Светлый фон

— Пусти! — подошел к Кутню Платон.

Взгляд Гайворона не сулил ничего доброго, и Кутень выпустил Стешкину руку.

— Ну, обожди, придешь домой! Я тебе покажу любовничков! И ты, Гайворон, еще вспомнишь меня! Вспомнишь!

Кутень бросил уничтожающий взгляд на Стешку и вышел, хлопнув дверью так, что вздрогнула хата.

— Вот мы вместе и пойдем. До свидания, — сказал Платон и тоже вышел.

 

…Для Наталки приезд родителей был неожиданным. Наверное, их вызвал Платон. Наталка знала, чем может все это кончиться. Родители заберут ее домой, положат в клинику, и кто знает, когда она сможет вернуться сюда. Да и вернется ли… Только в памяти останутся Платон, Сосенка, Васько и голубая тележка, что возила ее к людям. Мало, очень мало сделала для них Наталка, но люди верили, что она хотела сделать для них многое…

Теперь на голубой тележке ездил к людям Васько. Как-то Наталка сказала ему:

— Я хочу, чтобы ты всю жизнь был на голубой тележке…

— А если я летчиком стану или… художником? — Васько не понял, о чем говорила Наталка.

По предположению Платона, Нарбутовы должны были приехать сегодня под вечер, и он, управившись в поле с делами, спешил домой.

 

Платон тихонько зашел в комнату к Наташе. Она спала, свернувшись калачиком. Платон сел возле кровати и украдкой посматривал на нее: вспомнил, как мать когда-то говорила ему, что нельзя смотреть на спящего, а то проснется.

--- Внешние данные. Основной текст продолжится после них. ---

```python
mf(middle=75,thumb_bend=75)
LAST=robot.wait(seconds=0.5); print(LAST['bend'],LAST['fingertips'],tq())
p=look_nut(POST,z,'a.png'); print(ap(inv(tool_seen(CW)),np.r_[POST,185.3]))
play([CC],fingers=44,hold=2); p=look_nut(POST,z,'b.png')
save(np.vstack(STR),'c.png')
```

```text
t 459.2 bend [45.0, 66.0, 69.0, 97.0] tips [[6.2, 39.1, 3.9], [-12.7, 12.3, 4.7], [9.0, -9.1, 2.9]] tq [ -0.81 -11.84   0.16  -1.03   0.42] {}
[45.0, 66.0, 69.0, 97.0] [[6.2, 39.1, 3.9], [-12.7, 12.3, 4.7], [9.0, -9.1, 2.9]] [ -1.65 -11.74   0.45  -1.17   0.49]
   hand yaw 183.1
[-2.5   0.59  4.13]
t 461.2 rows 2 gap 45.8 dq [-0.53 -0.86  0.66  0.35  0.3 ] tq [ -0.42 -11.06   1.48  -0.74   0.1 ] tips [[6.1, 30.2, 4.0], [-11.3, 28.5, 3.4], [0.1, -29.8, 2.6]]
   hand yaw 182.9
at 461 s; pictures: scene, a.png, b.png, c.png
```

Возвратился Нарбутов, и Ольга Аркадьевна позвала Платона.

— Идем покурим, — предложил Михаил Константинович.

Они вышли в сад. Под ногами шелестели опавшие желтые листья, холодный ветер свистел в голых ветках.

— Нам надо откровенно поговорить, Платон. — Нарбутов сел на лавочку и поднял воротник шинели. — Завтра мы заберем Наташу домой. Что будем делать дальше — решат врачи. Здесь ее оставлять нельзя. Я понимаю, как это тяжело для тебя и для нее, но другого выхода нет. Наташа должна быть под постоянным надзором врачей… Мы много думали с Ольгой о тебе и Наталке. Единственный выход в этом положении — тебе и Ваську переехать к нам.

— Да, сейчас это единственный выход, — согласился Платон, — но…

— Я знаю, что ты скажешь, — перебил Нарбутов, — и понимаю, что тебе нелегко оставить село, эту землю, которая уже орошена твоим потом. И слава о тебе, Платон, отсюда пошла…

— Какая там слава, Михаил Константинович… Работал, как и все, а раздули на всю Украину… Такую славу только один человек у нас заслужил: Нечипор Сноп… А мы, — махнул рукой, — так, школяры по сравнению с ним… У меня лицо было побрито, вот меня и сфотографировали первым, а его нет.